Like Pirozzolo, many students who suffer injuries on campus find themselves struggling to get around campus. Indeed, it is no secret to the School that accessibility is an issue on campus, and the challenge is far greater for those in wheelchairs. As many student tour guides know, the wheelchair routes on campus are full of side doors and detours, and transportation within a dorm “To say this is a challenging campus to navigate in a wheelchair would be an understatement,” comments Mr. Ben Jorgensen, Director of Facilities Operations & Engineering.

Mr. Jorgensen explains that the geographic layout of the campus is a major contributor to the challenges of wheelchair navigation. “Not only are the buildings spread over a large area …but for a good part of the year, [the campus] is frequently covered with snow.” Another major obstacle for accessibility is the steep hills that form a major part of the campus terrain. “Regulations state that you can drop 1 inch for every 20 inches of run when constructing wheelchair ramps,” says Mr. Paul Lachance, who helps oversee the renovation of School buildings. Mr. Lachance says that under these regulations, it is next to impossible to construct wheelchair ramps in certain sloped areas on campus.

Complicating matters is the sheer age of many SPS buildings. Most major facilities were completed before the implementation of the Americans with Disabilities Act (ADA) of 1990, which included several building codes about wheelchair ramps and accessible bathrooms. As a result, newer buildings such as the Lindsay Center or the Athletic and Fitness Center have a much higher standard of wheelchair accessibility. A large number of older buildings have also been renovated since the nineties to fit ADA standards. The Chapel, for instance, underwent construction in 2003 to add a wheelchair-accessible ramp. Unfortunately, other buildings – such as Memorial Hall – have yet to be significantly renovated to increase accessibility.

In fact, the area around Memorial Hall – which includes Moore, Freeman, and the Music and Dance Buildings – is arguably the most problematic in terms of wheelchair accessibility today. None of these buildings have been significantly renovated in recent years, and as a result are lacking in terms of ramps and accessible bathrooms when compared to the rest of campus.
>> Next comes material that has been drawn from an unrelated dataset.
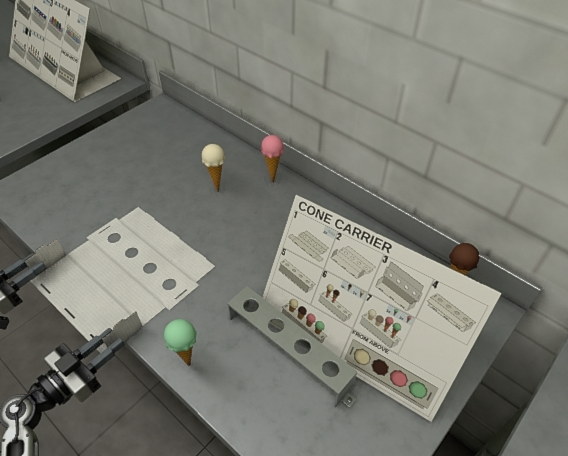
Furthermore, the steep, sloping geographic structure of the area means that the construction of proper ramps is difficult if not physically impossible. However, recent years have seen a number of positive changes for campus wheelchair accessibility. For example, one of the most common wheelchair obstacles found in SPS buildings are front steps. These steps, which can be seen in buildings such as the Schoolhouse and Moore, were first conceived as a simple way to prevent snow from getting into doorways. However, this feature came with side effect of hampering the free entry of wheelchairs into these buildings. In the past two years, underground heating systems have been implemented as an alternative to front steps. These systems – which were installed in the Athletic and Fitness Center in 2014 and in Clark House last summer – are found underneath the entryway to buildings and address the issue of snow accumulation without creating steps.

In addition, when the Coit Dining Hall was renovated, a new entryway and bathrooms were added next to the common room for increased accessibility. Furthermore, thanks to recent changes in the School’s master plan, the “problem zone” surrounding Memorial Hall will also see significant improvement in the coming years. Hargate, Moore, and Freeman will all go under construction this year, and will have ramps and other aids installed to increase accessibility. The Music and Dance Buildings will also go through bathroom renovation.
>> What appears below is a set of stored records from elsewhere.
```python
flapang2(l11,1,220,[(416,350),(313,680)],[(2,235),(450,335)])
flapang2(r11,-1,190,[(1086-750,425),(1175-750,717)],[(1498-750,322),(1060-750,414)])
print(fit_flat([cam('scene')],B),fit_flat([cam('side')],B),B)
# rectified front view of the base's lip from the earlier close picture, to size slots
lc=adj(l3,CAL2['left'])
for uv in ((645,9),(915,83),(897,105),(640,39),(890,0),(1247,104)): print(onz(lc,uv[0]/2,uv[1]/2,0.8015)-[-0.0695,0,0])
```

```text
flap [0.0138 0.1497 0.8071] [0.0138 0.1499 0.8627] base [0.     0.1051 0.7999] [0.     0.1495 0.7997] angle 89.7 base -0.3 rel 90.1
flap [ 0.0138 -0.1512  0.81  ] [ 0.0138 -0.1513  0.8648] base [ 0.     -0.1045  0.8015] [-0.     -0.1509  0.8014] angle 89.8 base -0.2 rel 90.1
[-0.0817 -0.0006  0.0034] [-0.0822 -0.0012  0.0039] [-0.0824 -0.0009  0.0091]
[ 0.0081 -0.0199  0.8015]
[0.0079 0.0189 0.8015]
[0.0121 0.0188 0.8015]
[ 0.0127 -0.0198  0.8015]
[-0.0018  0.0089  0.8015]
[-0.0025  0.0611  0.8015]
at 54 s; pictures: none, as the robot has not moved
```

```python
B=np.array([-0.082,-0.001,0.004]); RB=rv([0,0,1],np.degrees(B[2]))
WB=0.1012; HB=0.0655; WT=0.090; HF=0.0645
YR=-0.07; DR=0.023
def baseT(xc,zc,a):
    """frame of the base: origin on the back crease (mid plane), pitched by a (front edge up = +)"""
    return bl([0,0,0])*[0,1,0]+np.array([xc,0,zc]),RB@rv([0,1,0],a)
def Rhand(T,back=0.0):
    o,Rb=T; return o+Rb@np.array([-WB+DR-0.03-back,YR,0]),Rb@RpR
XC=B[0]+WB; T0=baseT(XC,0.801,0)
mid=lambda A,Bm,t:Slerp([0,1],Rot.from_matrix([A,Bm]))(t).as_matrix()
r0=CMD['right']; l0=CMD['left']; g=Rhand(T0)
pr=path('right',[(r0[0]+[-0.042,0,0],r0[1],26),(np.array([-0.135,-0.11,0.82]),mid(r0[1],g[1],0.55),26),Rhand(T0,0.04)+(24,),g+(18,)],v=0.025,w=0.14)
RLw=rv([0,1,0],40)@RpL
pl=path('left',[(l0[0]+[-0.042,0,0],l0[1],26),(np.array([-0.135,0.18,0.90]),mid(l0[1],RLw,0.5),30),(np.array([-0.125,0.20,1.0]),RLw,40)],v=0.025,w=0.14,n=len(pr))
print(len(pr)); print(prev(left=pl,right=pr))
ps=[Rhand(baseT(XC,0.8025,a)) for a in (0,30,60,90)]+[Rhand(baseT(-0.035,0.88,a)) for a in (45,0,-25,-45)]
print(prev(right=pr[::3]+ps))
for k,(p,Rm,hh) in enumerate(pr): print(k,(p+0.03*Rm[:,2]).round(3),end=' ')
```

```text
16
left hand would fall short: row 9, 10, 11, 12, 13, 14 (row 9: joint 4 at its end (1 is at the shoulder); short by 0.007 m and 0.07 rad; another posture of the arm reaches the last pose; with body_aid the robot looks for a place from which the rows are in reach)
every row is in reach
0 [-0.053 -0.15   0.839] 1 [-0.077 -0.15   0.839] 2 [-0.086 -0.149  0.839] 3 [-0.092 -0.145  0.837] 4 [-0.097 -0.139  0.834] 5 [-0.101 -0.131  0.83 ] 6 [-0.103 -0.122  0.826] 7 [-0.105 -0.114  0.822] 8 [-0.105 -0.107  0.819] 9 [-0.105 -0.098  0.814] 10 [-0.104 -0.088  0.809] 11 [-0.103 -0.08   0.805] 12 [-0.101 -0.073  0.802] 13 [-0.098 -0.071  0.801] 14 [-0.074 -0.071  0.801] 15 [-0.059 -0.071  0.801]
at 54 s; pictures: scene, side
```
“We’re in pretty good shape when it comes to buildings,” says Mr. Lachance. He explains that the majority of school buildings have been renovated since the passing of ADA, and that once the constructions of Hargate, Moore and Freeman are completed virtually all major buildings will have accessibility ramps and adequate wheelchair-accessible bathrooms.
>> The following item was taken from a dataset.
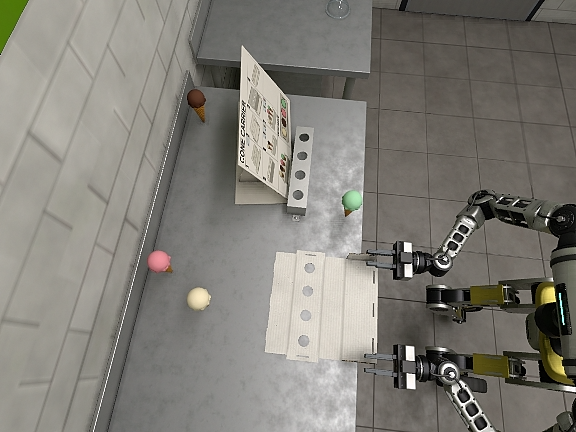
Of course, there will always be some problems that will remain due to the sheer size and age of our campus; Memorial Hall, for instance, does not have planned renovations in coming years and still does not have accessible bathrooms, and the lack of elevators in some dorms is still a potential issue. However, what is clear is that the School has been vigilant in working to bring accessibility throughout campus and considerate of the challenges faced by wheelchair users at SPS. “We’ve made accommodations in the past for [students and faculty] on wheelchairs,” says Mr. Lachance. “And we’ll continue to do so.”